Palavras chave: Educação, Política Pública, Agostinho, Platão.

 

 

RESUMEN: Este trabajo explora las opiniones sobre educación y política de Platón y Agustín, destacando sus distintos enfoques. Platón, en el contexto de la democracia limitada de Atenas, propuso una ciudad ideal con tres clases sociales (artesanos, militares y guardianes) y defendió la idea de un gobernante filósofo. Para él, la educación debería mantener la jerarquía social y la clase alta debería perpetuar el poder. Por el contrario, Agustín, que vivió en el umbral de la antigüedad a la Edad Media, enfatizó la educación y la fe cristiana como medios de transformación social y personal, buscando difundir el conocimiento cristiano a todos, incluidos los bárbaros y herejes. Por un lado, Platón aspiraba a una educación restringida a las clases sociales altas; por otro lado, Agustín buscaba la inclusión y la aplicación práctica de la fe y el conocimiento para la mejora de todos en la sociedad. La divergencia entre sus teorías encontró una ironía histórica: la Edad Media implementó la limitación del acceso al conocimiento por parte de la propia iglesia de Agustín.

 

Palabras clave: Educación, Políticas Públicas, Agustín, Platón.

 

ABSTRACT: This work explores the views on education and politics of Plato and Augustine, highlighting their distinct approaches. Plato, in the context of Athens' limited democracy, proposed an ideal city with three social classes (artisans, military and guardians) and defended the idea of ​​a philosopher ruler. For him, education should maintain social hierarchy and the upper class should perpetuate power. On the contrary, Augustine, living on the threshold of antiquity to the Middle Ages, emphasized education and Christian faith as means of social and personal transformation, seeking to disseminate Christian knowledge to everyone, including barbarians and heretics. On the one hand, Plato aimed for an education restricted to the upper social classes, on the other hand, Augustine sought the inclusion and practical application of faith and knowledge for the improvement of everyone in society. The divergence between their theories met with historical irony, the Dark Ages implementing the limitation of access to knowledge by Augustine's own church.

 

Keywords: Education, Public Policy, Augustine, Plato.

 

Introdução

           Tão vasto universo temos diante de nossa diminuta e tacanha sabedoria! É o que diariamente descobrimos quando decidimos embrenhar-nos na história acerca de qualquer que seja o tema. E, quando temos como cerne do discurso a educação, esse universo se torna ainda mais vasto do que podemos imaginar uma vez que se trata da própria formação humana desde a sua mais longínqua existência.

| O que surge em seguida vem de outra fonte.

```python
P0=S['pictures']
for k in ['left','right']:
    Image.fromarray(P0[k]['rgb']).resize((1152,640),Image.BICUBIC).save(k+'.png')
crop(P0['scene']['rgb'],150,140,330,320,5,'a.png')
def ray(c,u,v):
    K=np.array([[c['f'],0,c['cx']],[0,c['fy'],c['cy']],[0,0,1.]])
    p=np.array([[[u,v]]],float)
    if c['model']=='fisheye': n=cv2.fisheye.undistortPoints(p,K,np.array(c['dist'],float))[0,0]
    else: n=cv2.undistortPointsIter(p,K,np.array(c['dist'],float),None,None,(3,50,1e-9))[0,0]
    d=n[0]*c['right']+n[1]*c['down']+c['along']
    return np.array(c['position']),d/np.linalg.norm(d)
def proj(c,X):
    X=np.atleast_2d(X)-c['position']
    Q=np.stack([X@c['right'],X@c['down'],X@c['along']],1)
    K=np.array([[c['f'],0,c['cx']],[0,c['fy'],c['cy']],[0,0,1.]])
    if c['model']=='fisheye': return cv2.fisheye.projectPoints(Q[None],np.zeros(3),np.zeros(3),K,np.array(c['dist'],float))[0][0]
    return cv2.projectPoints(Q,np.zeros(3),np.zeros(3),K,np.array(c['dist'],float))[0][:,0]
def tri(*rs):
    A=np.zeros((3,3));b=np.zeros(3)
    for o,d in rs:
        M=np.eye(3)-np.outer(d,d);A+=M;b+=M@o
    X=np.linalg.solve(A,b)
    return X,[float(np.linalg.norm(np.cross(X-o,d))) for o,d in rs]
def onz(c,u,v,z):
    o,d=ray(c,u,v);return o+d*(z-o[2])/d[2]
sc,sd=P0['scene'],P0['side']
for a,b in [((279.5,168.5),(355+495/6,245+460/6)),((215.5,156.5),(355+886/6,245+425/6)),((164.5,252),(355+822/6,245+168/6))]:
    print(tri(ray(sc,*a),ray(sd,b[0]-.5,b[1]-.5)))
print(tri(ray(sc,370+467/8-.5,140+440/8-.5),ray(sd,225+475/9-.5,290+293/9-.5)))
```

           Certamente temos centenas de expoentes que trataram do assunto em questão e, nosso dilema em escolher sobre o pensamento de quem escrever, se tornou parco diante do início da sistematização temática, bem como do aprofundamento dessa sistematização vistos em dois colossais da história: Platão e Agostinho.  

           No presente estudo teórico, serão abordados pensamentos e/ou ações perpetradas por ambos. Qual a forma que definiam tanto um quanto o outro acerca da maneira da qual se pode absorver o conhecimento? Como esse conhecimento se tornaria difundido e a quem difundi-lo, e qual a finalidade desse conhecimento, para onde se deveria ir?

No diálogo de Céfalo com o já idoso Sócrates, esse último afirma que mantinha profunda consideração em, não somente manter conversas, mas também extrair pensamentos, doutrinas e tudo o que pudesse aprender com os mais experientes na vida (PLATÃO, 380 a.C., pg 04). Esse pensamento de Platão é o apontamento de algo que não se pode perder de vista: aprender com o passado. Tal princípio é visto anteriormente na fala de Salomão (900 a.C.) quando afirmou: “Não removas os marcos antigos que puseram teus pais”. (Provérbios 22:28)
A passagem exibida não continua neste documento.